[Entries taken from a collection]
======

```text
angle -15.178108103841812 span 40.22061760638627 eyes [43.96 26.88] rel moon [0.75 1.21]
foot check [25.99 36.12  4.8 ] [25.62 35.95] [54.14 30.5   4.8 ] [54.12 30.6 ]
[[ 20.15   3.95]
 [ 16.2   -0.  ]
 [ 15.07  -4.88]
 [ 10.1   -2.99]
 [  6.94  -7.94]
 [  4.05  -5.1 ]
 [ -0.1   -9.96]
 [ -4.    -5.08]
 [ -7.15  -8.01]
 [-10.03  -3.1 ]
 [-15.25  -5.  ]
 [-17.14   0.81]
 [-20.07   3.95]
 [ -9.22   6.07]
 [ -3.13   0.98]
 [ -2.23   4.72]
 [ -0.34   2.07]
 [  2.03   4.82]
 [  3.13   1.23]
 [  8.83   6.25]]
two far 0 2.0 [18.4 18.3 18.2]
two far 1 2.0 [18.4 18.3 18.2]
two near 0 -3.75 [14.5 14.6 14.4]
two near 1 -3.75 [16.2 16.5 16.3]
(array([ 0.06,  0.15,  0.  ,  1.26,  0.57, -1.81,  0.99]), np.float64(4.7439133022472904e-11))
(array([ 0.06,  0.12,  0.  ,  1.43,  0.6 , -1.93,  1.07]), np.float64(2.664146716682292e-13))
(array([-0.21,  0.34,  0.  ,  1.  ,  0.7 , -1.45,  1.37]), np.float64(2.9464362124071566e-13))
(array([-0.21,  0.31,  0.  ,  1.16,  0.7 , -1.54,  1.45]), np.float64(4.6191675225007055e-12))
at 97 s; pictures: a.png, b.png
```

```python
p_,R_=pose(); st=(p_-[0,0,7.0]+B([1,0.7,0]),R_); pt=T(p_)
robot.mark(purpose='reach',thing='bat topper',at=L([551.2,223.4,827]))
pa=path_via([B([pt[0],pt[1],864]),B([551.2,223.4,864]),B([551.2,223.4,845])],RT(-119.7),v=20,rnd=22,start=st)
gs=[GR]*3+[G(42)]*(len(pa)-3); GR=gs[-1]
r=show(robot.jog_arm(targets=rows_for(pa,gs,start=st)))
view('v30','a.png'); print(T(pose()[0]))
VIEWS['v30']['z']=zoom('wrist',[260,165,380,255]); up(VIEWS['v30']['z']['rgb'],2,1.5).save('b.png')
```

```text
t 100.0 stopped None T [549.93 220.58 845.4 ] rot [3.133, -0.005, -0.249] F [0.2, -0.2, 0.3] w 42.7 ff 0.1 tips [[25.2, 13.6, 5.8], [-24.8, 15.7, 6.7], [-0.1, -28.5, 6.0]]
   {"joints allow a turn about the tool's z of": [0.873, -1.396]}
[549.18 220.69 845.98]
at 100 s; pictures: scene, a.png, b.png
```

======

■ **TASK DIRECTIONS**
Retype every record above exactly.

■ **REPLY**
```text
angle -15.178108103841812 span 40.22061760638627 eyes [43.96 26.88] rel moon [0.75 1.21]
foot check [25.99 36.12  4.8 ] [25.62 35.95] [54.14 30.5   4.8 ] [54.12 30.6 ]
[[ 20.15   3.95]
 [ 16.2   -0.  ]
 [ 15.07  -4.88]
 [ 10.1   -2.99]
 [  6.94  -7.94]
 [  4.05  -5.1 ]
 [ -0.1   -9.96]
 [ -4.    -5.08]
 [ -7.15  -8.01]
 [-10.03  -3.1 ]
 [-15.25  -5.  ]
 [-17.14   0.81]
 [-20.07   3.95]
 [ -9.22   6.07]
 [ -3.13   0.98]
 [ -2.23   4.72]
 [ -0.34   2.07]
 [  2.03   4.82]
 [  3.13   1.23]
 [  8.83   6.25]]
two far 0 2.0 [18.4 18.3 18.2]
two far 1 2.0 [18.4 18.3 18.2]
two near 0 -3.75 [14.5 14.6 14.4]
two near 1 -3.75 [16.2 16.5 16.3]
(array([ 0.06,  0.15,  0.  ,  1.26,  0.57, -1.81,  0.99]), np.float64(4.7439133022472904e-11))
(array([ 0.06,  0.12,  0.  ,  1.43,  0.6 , -1.93,  1.07]), np.float64(2.664146716682292e-13))
(array([-0.21,  0.34,  0.  ,  1.  ,  0.7 , -1.45,  1.37]), np.float64(2.9464362124071566e-13))
(array([-0.21,  0.31,  0.  ,  1.16,  0.7 , -1.54,  1.45]), np.float64(4.6191675225007055e-12))
at 97 s; pictures: a.png, b.png
```

```python
p_,R_=pose(); st=(p_-[0,0,7.0]+B([1,0.7,0]),R_); pt=T(p_)
robot.mark(purpose='reach',thing='bat topper',at=L([551.2,223.4,827]))
pa=path_via([B([pt[0],pt[1],864]),B([551.2,223.4,864]),B([551.2,223.4,845])],RT(-119.7),v=20,rnd=22,start=st)
gs=[GR]*3+[G(42)]*(len(pa)-3); GR=gs[-1]
r=show(robot.jog_arm(targets=rows_for(pa,gs,start=st)))
view('v30','a.png'); print(T(pose()[0]))
VIEWS['v30']['z']=zoom('wrist',[260,165,380,255]); up(VIEWS['v30']['z']['rgb'],2,1.5).save('b.png')
```

```text
t 100.0 stopped None T [549.93 220.58 845.4 ] rot [3.133, -0.005, -0.249] F [0.2, -0.2, 0.3] w 42.7 ff 0.1 tips [[25.2, 13.6, 5.8], [-24.8, 15.7, 6.7], [-0.1, -28.5, 6.0]]
   {"joints allow a turn about the tool's z of": [0.873, -1.396]}
[549.18 220.69 845.98]
at 100 s; pictures: scene, a.png, b.png
```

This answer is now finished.